TCtrecí cuando las ferias de San Juan de Badajoz eran algo más que "rebujito" y sevillanas. Conocí a "don Nicanor tocando el tambor", cosa que nunca he confesado a mis hijos, y asistí a partidos del Trofeo Ibérico en los que el CD Badajoz se batía con el Peñarol o el Rapid de Viena. Y me agradan las ferias porque producen alegría. Creo que en estos tiempos grises que nos ha tocado vivir, una caricia de algodón de azúcar y la sonrisa de un niño subido en un caballito de madera, deberían ser objetivos prioritarios. Por eso me gustan las ferias, de día y de noche, las de Badajoz o las del más pequeño pueblo extremeño. Por eso me gustan y porque tienen ese aire de provisionalidad, de tiempo medido y prestado que nos identifica.
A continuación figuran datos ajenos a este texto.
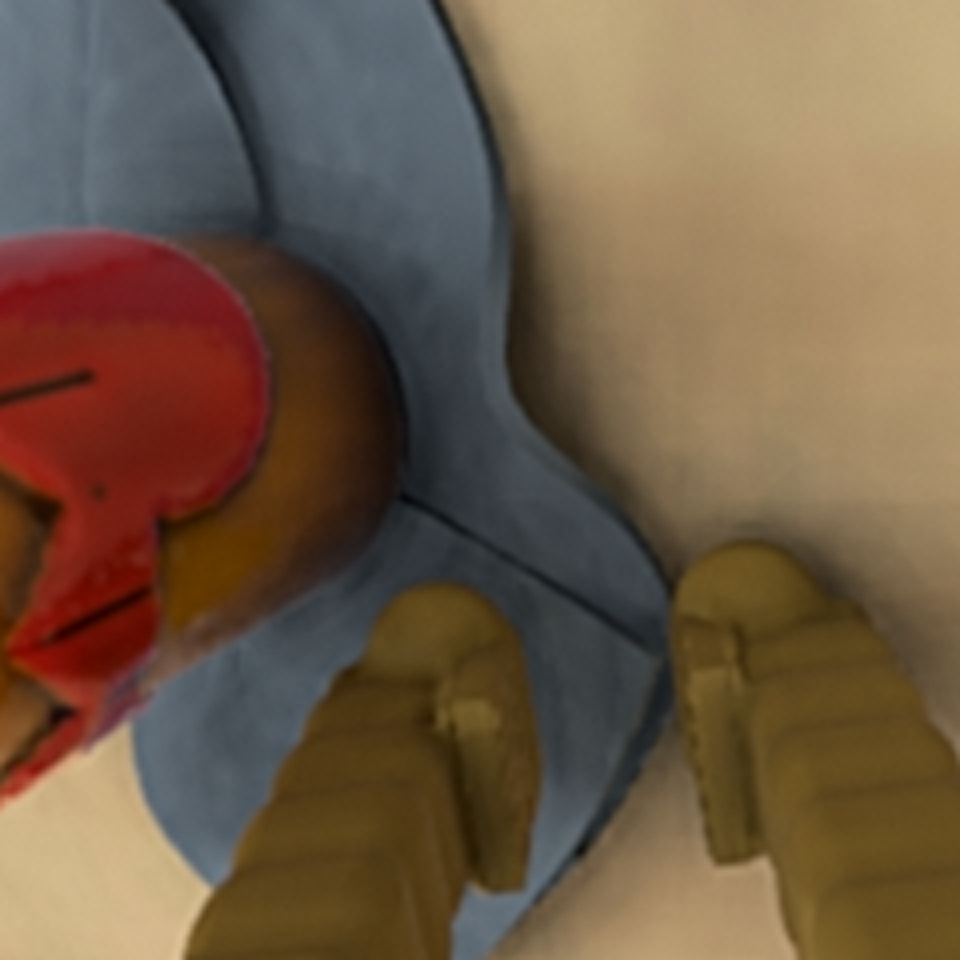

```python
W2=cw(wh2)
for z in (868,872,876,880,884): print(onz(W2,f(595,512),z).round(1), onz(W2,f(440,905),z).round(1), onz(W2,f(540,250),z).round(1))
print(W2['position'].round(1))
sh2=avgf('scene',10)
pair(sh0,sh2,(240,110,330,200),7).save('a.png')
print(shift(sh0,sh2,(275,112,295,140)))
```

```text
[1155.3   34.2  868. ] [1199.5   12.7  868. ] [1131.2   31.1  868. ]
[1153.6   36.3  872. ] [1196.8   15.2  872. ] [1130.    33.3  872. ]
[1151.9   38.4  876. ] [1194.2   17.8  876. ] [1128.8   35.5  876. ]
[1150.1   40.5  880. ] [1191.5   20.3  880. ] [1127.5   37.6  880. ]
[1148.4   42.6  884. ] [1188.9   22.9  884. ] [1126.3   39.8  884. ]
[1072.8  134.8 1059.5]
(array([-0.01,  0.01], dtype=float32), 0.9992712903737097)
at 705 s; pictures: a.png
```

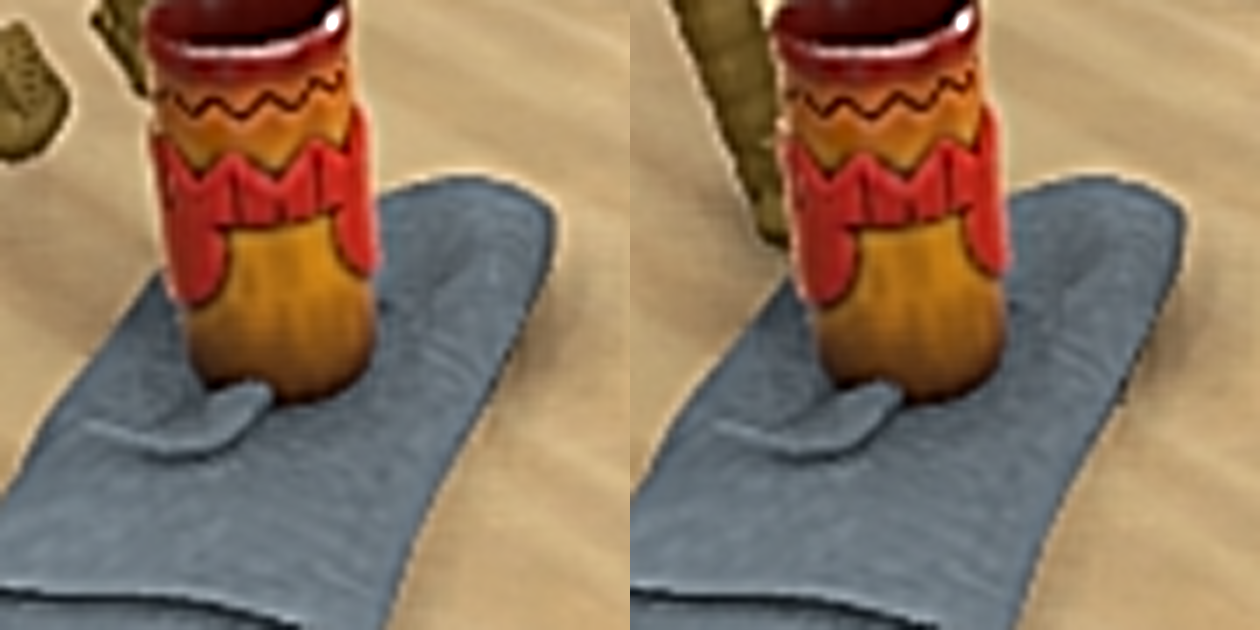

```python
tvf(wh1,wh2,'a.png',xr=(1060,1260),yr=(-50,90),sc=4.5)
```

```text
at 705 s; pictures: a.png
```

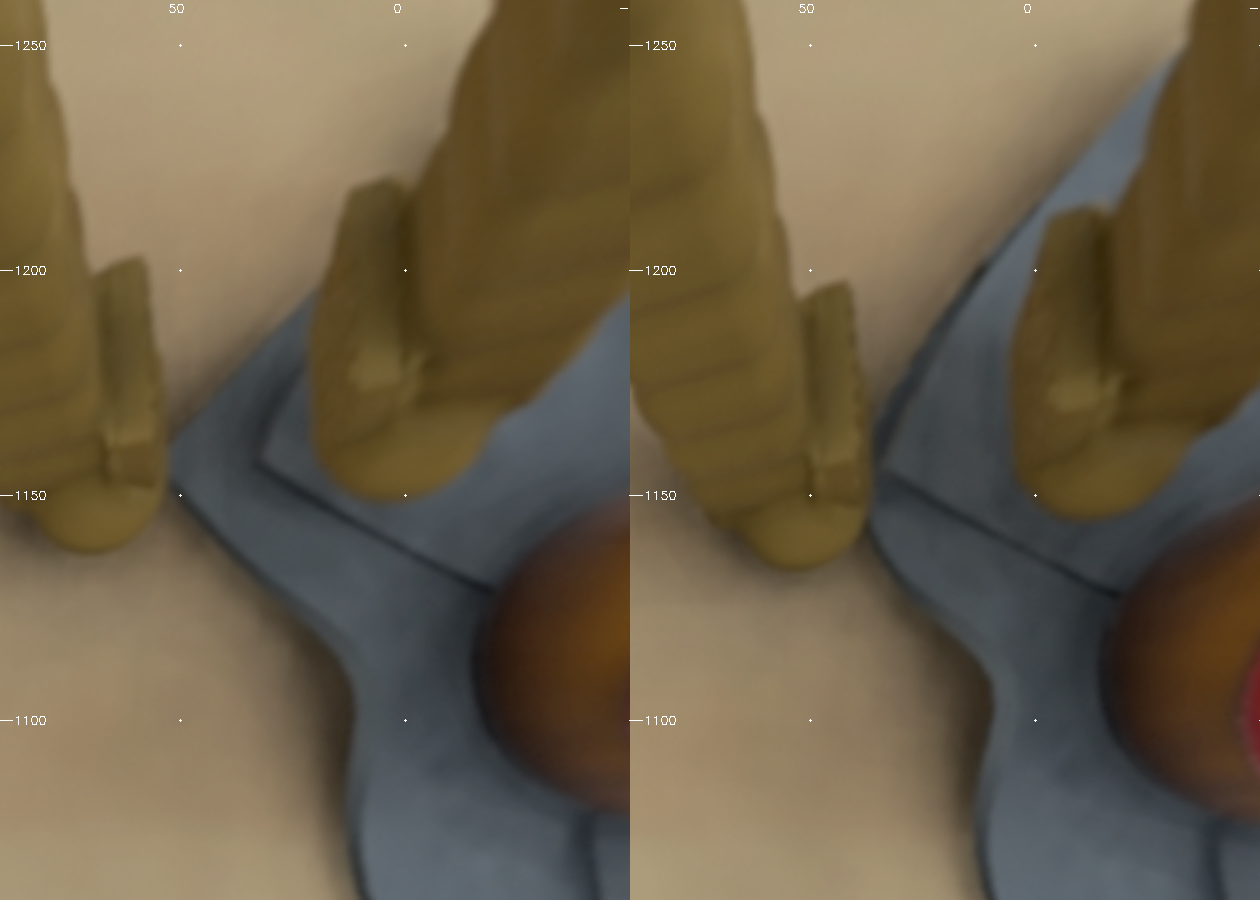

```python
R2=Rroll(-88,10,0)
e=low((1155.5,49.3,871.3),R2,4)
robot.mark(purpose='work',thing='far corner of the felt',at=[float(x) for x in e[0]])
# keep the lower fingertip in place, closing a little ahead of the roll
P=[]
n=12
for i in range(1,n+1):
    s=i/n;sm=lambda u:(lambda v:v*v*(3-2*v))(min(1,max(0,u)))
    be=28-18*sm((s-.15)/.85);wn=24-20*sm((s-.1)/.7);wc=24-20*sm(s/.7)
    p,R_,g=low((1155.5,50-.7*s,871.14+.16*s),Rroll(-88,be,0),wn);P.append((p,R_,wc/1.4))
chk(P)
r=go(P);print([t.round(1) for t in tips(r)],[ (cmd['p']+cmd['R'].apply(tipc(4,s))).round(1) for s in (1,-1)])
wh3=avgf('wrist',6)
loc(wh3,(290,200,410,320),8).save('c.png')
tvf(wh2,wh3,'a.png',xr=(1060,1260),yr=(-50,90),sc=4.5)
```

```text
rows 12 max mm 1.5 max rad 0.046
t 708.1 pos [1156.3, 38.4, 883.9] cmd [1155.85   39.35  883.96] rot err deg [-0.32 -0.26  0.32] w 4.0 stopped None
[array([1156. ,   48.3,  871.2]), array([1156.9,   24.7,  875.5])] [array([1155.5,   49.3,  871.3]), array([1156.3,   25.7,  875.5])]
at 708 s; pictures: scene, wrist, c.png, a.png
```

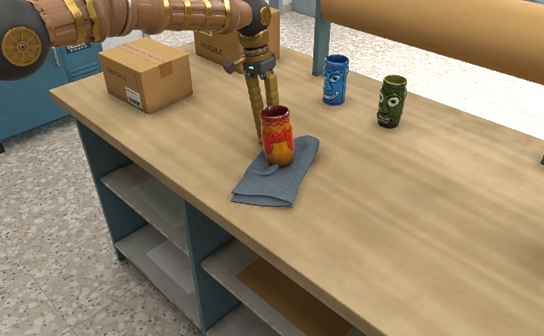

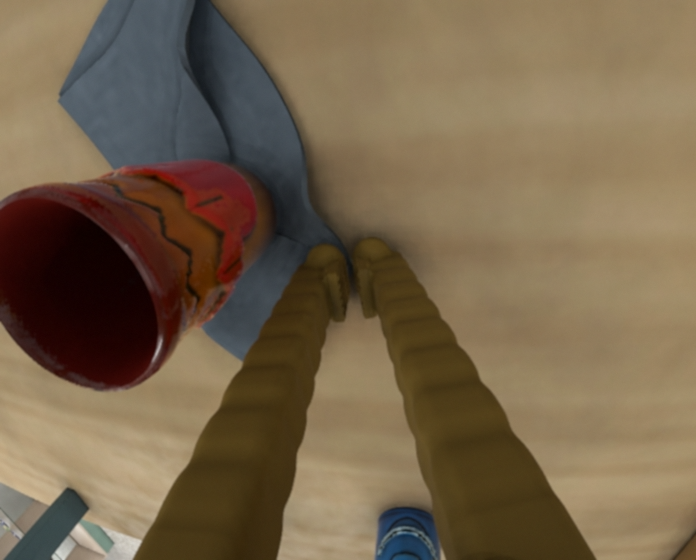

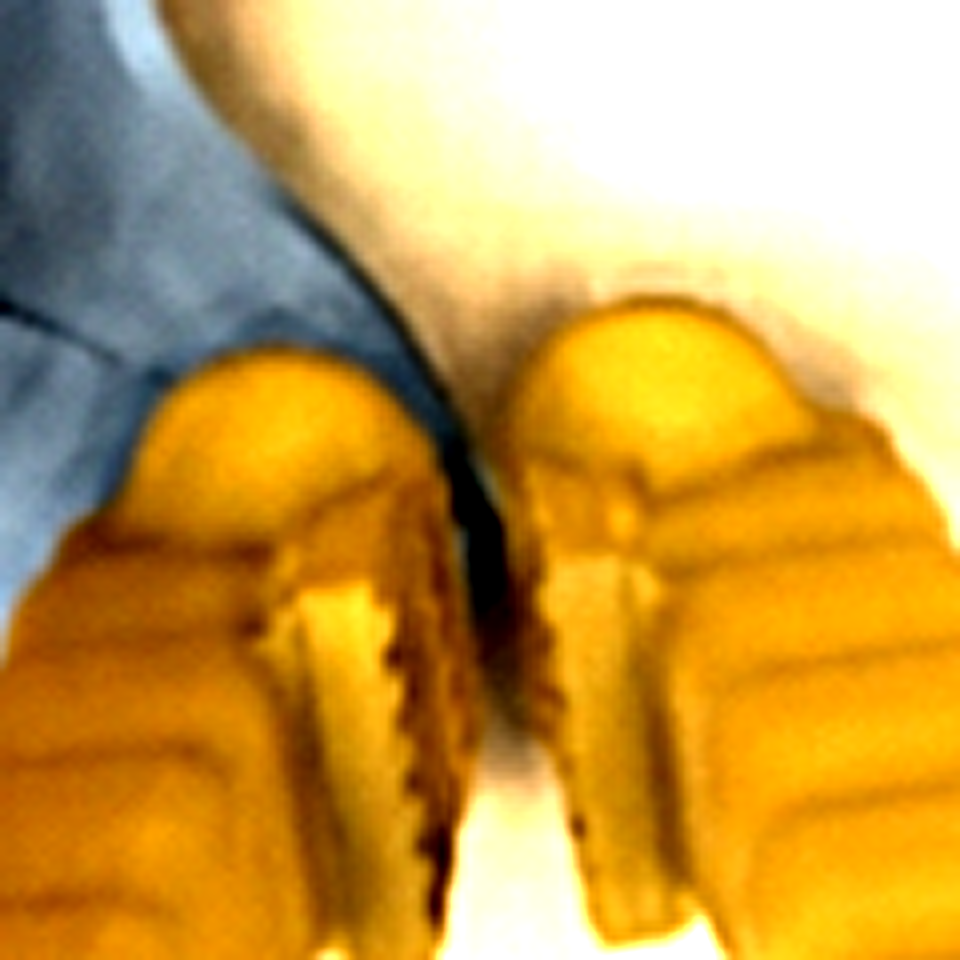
Soy tombolero, de los que compran boletos por el vértigo de tentar a la suerte, y no me avergüenza pasear con una muñeca "chochona" o un perrito piloto por el Real. La suerte también es provisionalidad y es efímera, y salpica la vida de emociones primarias, presentando regalos banales y prometiendo colores que se deshacen al alba. Así es la vida, así son las cosas que nos hacen soñar y luchar. Así es la materia, banal y volátil, que nos envuelve. Así terminarán nuestros sueños un alba que aún no está marcado. Así será el fin de la severidad, del rigor y la gravedad de rostros y cargos. ¡Cómo me acuerdo de aquel juez, su severa señoría, al que una madrugada de feria vi caminar hacia su casa con un muñeco Macario de casi un metro que le acababa de tocar en la tómbola! Me gustan las ferias y las gentes que me empujan, me arrastran de un carrusel a otro, me achuchan, y me regalan su aliento. Gentes, sin más, unidas por la alegría.